Un atardecer subí al Sacré Coeur en el funicular: gracias a Rubén había conocido a una francesa –que por comodidad llamaré Marcela-. Era rubia, sola y muy amable. Quizá buscaba compañía; no la hallaría en mi, pero como insistió nos citamos junto al templo. Después de conversar un rato y mirar el ocaso, caminamos por la Place du Tertre con su mundo de turistas y pintores callejeros. Entramos a comer a un sitio; yo seguí fiel a mis emparedados griegos, pero ella se complicó algo más. Recuerdo mucho ruido de vajilla rota: enfrente quedaba un otro lugar, griego, donde la atracción era cumplir la costumbre de romper los platos después de una comida. ¡Dios santo! ¡Cuánto desperdicio! ¡Con lo difícil que es tener vajilla! Pero el mundo de la abundancia es así: por eso un día va a virarse al revés y van a pagar justos por pecadores. Seguimos andando, cruzamos junto al Moulin de la Galette y bajamos las faldas del Monte Parnaso. Marcela tenía auto y nos fuimos al Quartier Latin –donde vivieron los romanos en el París primitivo. El apelativo “Ciudad Luz” no es mero slogan: esa noche París parecía un estudio de televisión. Podía encontrarse un alfiler en el piso. Cuánta luz.

Otra vez acompañé a Rubén a un juicio en Nanterre. Como se estaba divorciando, lo preocupaba mucho ese asunto. Se trataba de un intento que de oficio hacía el juez para que la pareja no se disolviera. Me agradaba su confianza e interés en que yo viera cómo funciona el país más allá de bulevares y museos. De paso nos llegamos al hospital donde estaba Ignacio: ya su tuberculosis casi había curado y en dos o tres días le darían el alta. En una sola tarde conocí un hospital y un juzgado.


La calle Saint Denis queda muy cerca del club de jazz. Esa es la meca de la putería mundial. Una tarde la bajé, buscando un ómnibus que me servía: había putas de todos colores, razas, edades y complexiones. Putas lindas, feas, gordas, flacas, medianas. Se alineaban en las aceras por cientos. Dicen que los travestis están desbancando a las putas: una noche regresaba a Clichy con Rubén y nos detuvimos en una panadería. El establecimiento pertenecía a unos árabes y a esa hora estaba atendido por muchachos que no paraban de reír: en el mostrador había una puta con un vestido plástico negro abierto a lado y lado; el frente y la espalda se unían con un cordón. Cuando fue a pagar y preguntó C’est combien? descubrí que era un travesti.

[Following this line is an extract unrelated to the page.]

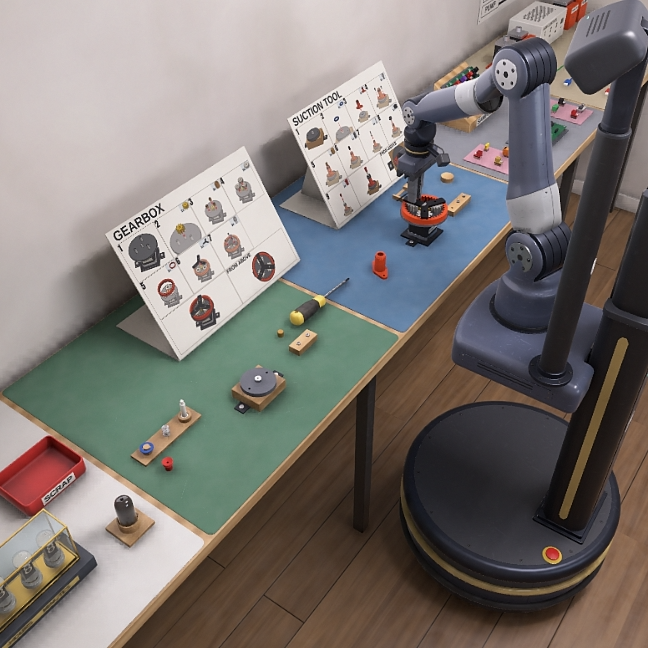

Cristo no se había desentendido de mi. Me llevó a su casa como dos veces. La esposa era una joven francesa que trabajaba con él. Cristo se había adaptado a Francia: vivía en un suburbio, su casa no era ostentosa ni muy grande, pero sí agradable. Me gustó. Quizá él es un poco loco, pero buena persona. Ahora pienso que la improvisación con que me recibió se debió a esa misma manera de hacerlo todo deprisa que caracteriza a los parisinos: es lo que menos me agrada de Europa. Todo corriendo. Es otro tempo, sí: pero no me agrada. Si aquí vamos lento, allá es al galope.

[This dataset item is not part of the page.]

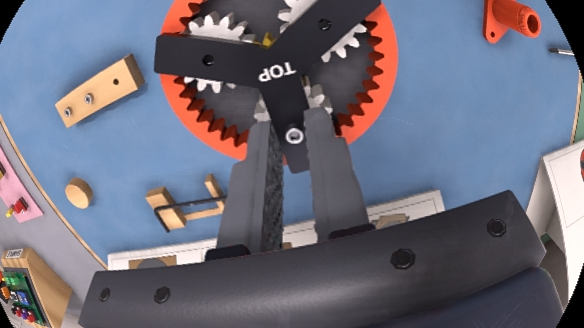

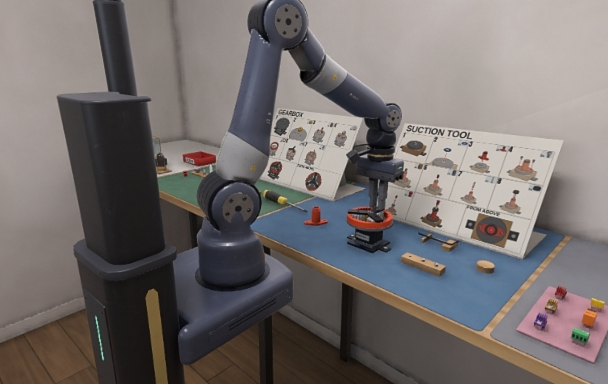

Yo me había convertido en metromaníaco. Amplié mis reconocimientos y cubrí muchos barrios.  A veces me aparecía de noche en el club –la estación Château d’Eau queda muy cerca-, saludaba a todos, me bebía una cerveza y partía raudo. Reencontré, después de años a Manuel, un jinetero de Santiago amigo mío que se casó con una productora de TV y se mudó a París. Fue un chico alto y atlético, pero había cambiado. Vestía mejor, pero su ligereza y sensualidad se esfumaron. Había dejado a la productora y su nueva casa no quedaba lejos: me invitó pero nunca fui. Ahora se drogaba, aunque no siempre estaba high. Cuando llegó cierta orquesta cubana, los muchachos no dejaban quieto a Manuel, que era como un sultán del polvo blanco. Quién sabe por qué Manuel no era recibido con alegría en el club. Jamás lo he vuelto a ver.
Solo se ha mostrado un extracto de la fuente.